In 1965, the artist Haim Steinbach, then 21, took a hiatus from his studies at Brooklyn’s Pratt Institute and went to Paris for a year. One day, walking through the city, he saw something strange.
“There was a big window, and there was art—well, it didn’t look like art, but there were these paintings, of a washing machine and other products,” Mr. Steinbach, now 67, told The Observer. “I was interested in Surrealism and the Cubists. An illustration of a washing machine? That’s bullshit.”
Mr. Steinbach had, as it turned out, happened upon the gallery of Ileana Sonnabend, the ex-wife of eminent New York dealer Leo Castelli, and was looking at work by Andy Warhol and Roy Lichtenstein. First he was angry. Then he was transfixed. “It presented the obvious,” he said, “and yet it wasn’t obvious at all.”

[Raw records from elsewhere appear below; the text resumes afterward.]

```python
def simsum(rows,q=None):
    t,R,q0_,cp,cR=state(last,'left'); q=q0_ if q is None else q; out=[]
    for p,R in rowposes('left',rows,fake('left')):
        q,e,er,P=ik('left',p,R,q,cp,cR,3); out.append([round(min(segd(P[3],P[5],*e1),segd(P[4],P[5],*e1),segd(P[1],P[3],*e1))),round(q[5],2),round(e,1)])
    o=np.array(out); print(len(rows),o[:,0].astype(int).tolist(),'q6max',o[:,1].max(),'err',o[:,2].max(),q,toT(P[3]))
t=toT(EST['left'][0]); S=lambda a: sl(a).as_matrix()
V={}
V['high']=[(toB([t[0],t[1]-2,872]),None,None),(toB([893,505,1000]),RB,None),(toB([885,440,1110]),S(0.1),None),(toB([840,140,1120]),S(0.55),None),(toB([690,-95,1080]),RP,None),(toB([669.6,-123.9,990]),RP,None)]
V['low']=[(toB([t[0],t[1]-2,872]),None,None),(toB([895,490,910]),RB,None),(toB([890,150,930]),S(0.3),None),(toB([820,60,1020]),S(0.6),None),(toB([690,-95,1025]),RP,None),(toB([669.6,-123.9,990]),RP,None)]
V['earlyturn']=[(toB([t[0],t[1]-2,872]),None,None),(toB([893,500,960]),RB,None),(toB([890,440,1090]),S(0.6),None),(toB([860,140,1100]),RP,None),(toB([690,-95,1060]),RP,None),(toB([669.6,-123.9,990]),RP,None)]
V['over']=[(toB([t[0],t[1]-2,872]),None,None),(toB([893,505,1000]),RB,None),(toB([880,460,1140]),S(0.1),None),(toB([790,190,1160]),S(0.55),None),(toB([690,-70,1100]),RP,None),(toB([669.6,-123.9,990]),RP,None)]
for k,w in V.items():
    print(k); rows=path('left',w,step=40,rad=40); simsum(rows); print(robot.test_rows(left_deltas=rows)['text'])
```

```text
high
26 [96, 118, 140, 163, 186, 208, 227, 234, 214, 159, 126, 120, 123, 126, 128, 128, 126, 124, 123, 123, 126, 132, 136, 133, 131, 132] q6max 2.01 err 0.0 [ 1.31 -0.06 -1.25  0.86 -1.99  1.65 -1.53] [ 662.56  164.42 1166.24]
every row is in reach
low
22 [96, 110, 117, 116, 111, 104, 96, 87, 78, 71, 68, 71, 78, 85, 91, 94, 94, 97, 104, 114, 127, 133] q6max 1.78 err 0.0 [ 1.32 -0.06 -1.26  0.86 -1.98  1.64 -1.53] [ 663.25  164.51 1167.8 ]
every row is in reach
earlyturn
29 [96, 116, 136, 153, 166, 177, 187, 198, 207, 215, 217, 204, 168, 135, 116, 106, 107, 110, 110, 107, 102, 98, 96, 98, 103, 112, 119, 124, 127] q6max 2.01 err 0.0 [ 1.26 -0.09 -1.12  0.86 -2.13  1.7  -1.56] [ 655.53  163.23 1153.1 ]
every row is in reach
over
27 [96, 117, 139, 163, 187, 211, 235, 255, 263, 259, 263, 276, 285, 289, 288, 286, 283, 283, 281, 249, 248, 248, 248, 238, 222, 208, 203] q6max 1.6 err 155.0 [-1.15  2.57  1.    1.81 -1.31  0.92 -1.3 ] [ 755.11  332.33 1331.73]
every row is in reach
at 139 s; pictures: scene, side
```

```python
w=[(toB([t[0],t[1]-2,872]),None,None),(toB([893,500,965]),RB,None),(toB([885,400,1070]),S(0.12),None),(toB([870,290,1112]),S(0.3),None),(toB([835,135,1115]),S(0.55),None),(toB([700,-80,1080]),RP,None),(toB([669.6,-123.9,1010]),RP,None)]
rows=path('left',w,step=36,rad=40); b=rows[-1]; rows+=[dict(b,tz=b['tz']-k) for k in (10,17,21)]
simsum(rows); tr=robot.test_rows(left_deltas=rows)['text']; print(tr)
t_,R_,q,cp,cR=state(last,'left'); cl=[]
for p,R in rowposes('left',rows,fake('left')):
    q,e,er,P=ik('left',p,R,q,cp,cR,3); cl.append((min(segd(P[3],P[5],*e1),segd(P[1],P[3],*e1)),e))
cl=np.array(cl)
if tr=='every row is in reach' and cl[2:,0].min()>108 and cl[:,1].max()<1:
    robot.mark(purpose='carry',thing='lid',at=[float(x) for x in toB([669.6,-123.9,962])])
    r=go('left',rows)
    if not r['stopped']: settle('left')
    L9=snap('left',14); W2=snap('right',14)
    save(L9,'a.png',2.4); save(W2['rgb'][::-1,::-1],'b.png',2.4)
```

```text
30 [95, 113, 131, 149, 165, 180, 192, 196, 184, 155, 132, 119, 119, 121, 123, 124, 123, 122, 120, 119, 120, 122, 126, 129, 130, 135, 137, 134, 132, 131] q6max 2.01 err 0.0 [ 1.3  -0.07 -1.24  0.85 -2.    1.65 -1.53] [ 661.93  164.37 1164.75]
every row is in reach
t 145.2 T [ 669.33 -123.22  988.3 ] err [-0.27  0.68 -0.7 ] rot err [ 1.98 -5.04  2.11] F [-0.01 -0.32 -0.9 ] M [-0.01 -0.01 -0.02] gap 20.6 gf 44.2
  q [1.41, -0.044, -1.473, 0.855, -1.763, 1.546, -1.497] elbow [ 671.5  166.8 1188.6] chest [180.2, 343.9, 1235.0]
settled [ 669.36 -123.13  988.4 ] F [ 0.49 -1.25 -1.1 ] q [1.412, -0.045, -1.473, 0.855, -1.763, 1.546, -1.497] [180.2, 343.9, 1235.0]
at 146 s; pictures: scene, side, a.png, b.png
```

The same could be said of Mr. Steinbach’s audacious work, which often comprises nothing more than found objects—lava lamps, dog chew toys, basketball sneakers, mop buckets, Froot Loops boxes, rocks, plastic busts of Spider-Man, coffee mugs—sitting on triangular shelves or in boxes.
“It’s about how objects can talk to each other,” Mr. Steinbach explained. “How one can make something happen that’s bigger than the things sitting next to each other.” At their best, his arrangements ooze feeling. They can look sinister or comforting, disorienting or familiar. His pieces may be the perfect symbols of a society rife with rampant consumerism. But they may also achieve more than simple critique, teasing uncanny qualities out of quotidian objects.
And his career tells a story well-suited to our times: one of big dreams stymied, at least temporarily, by a major recession.
Mr. Steinbach was sitting in the living room of his Greenpoint studio, about a block from the East River, when we spoke last week. He was wearing a short-sleeve shirt, blue shorts, angular tortoise-shell glasses and black slip-on shoes, and he looked relaxed. Work was almost complete on the pieces for his show at Tanya Bonakdar Gallery, which opens Sept. 8. It is his first show there since joining the gallery last year, and his first show in New York since 2007.
“I was being pursued pretty aggressively by some people,” Mr. Steinbach said quickly, with a faint Israeli accent. (His parents fled Nazi Germany for the Land of Israel, where he was born, and then left for the U.S. when he was 13.) “Tanya came and we did a studio visit,” he said. “She understood my work. She has watched it for a long time.”
For the past 25 years, Mr. Steinbach has shown in New York with—perhaps aptly—the Sonnabend Gallery, which opened on the Upper East Side in 1970 and is now representing him with Bonakdar. “Knock, knock, Ileana Sonnabend wants to come in my studio,” Mr. Steinbach said, recalling the day in March 1986, when the well-respected gallerist, who died in 2007, paid a visit to his Greenpoint space. “She bought a piece right off the wall.”